Il corteo di questi personaggi rappresenta un unicum, sia per la copiosità (sono circa 400), sia perché sfila integralmente nel giorno di Pasqua, in genere più scevro da paraliturgie, quanto meno in Andalusia. 

La collettività del paese ha sempre evidenziato un forte senso di aggregazione, che si esprime in special modo nella complessa organizzazione intorno ai riti pasquali attraverso una profusione di Confraternite, Hermandades e Corporaciones Bíblicas: queste ultime sono associazioni civiche con finalità religiose e socio-assistenziali disciplinate da severi statuti, le cui sedi si chiamano cuarteles.

Fin dalle origini sono composte solo da uomini, gli unici che indossano i panni delle figure bibliche e allegoriche, inclusa la Sibilla; pertanto la nascita di gruppi femminili è un fenomeno recente ed ancora in via di sviluppo.

Si tratta di istituzioni fortemente radicate nel paese, tanto da essere frequentemente utilizzate come apposizione di nomi propri; inoltre la stessa Settimana Santa viene denominata con il termine locale di ‘Mananta’.

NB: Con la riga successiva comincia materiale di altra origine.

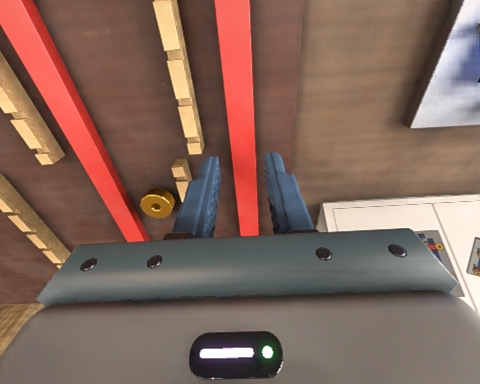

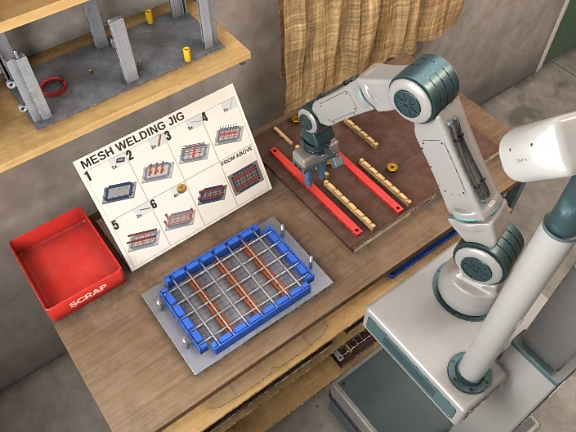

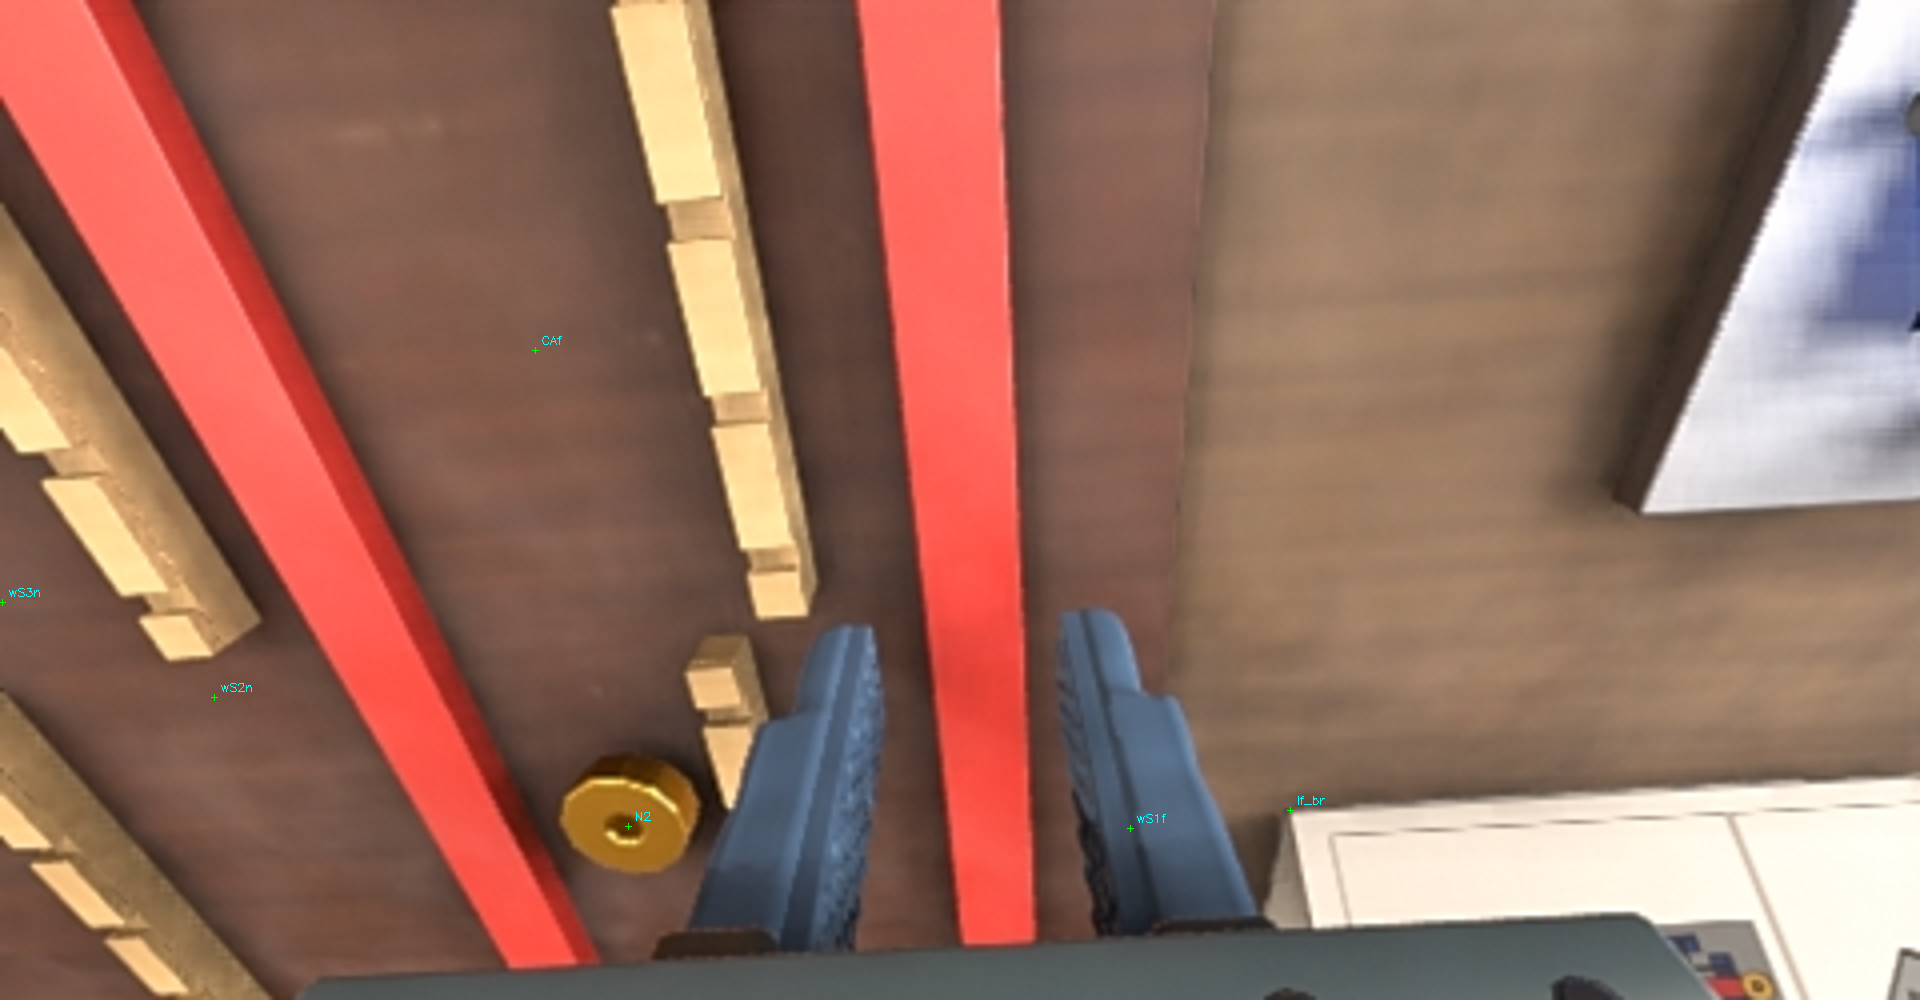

È da notare che, tra tutte le sibille, quella Cumana risulta essere la più legata ai destini di Roma: dalla vicenda dei libri sibillini alla presenza nei poemi degli autori latini, in qualità di veggente e di guida.

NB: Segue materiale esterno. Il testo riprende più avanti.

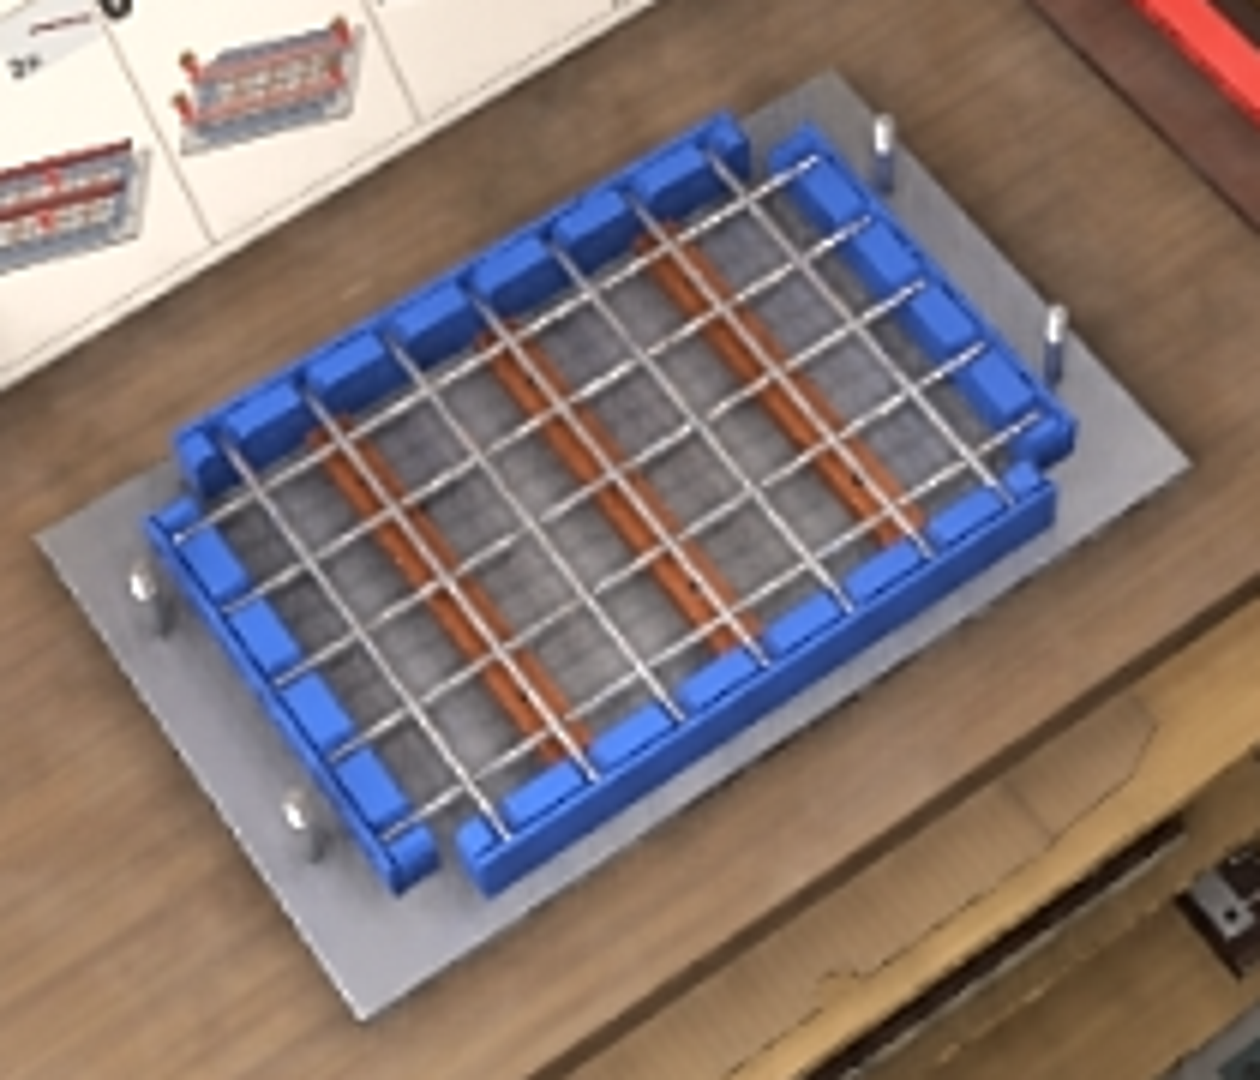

La sua accoglienza nella tradizione cristiana viene giustificata dall’aver profetizzato l’avvento del Messia, tuttavia fa riflettere il fatto che a Puente Genil sia considerata la figura più emblematica tra tutte, oltre ad annoverarsi tra le più antiche. 

Il suo primo riferimento scritto risale al 1663, come risulta dagli atti della Confraternita che quell’anno predispose dodici maschere e parrucche per le sibille. 

Di queste 12 sibille originarie la Cumana è l’unica ad essere sopravvissuta, a seguito di una precisa scelta fatta nel xix secolo: «Como entonces salian muchas Sibilas, ésta Corporación escogió la de Cumas, fundiendose la misma en “Las Virtudes Cardinales” y “Sibila de Cumas”». 

Il fatto di sfilare in compagnia di simboli della teologia cristiana e non più con le sue compagne pagane, riteniamo sia significativo per spiegare il ruolo della Sibilla nella comunità pontana, concentrata sul valore didascalico e catechetico delle figure.

Ciò si evince specialmente dalle vibranti aspettative dei bambini e dai loro numerosi commenti e domande al passaggio delle stesse durante il corteo.

Appare pertanto particolarmente originale il gradimento locale della Sibilla come esempio di uno stile di vita sul quale, si può ipotizzare, può aver influito la diffusione della traduzione spagnola del testo di Boccaccio ‘De mulieribus claris’, dove è ricordata per il suo ingegno e rigore.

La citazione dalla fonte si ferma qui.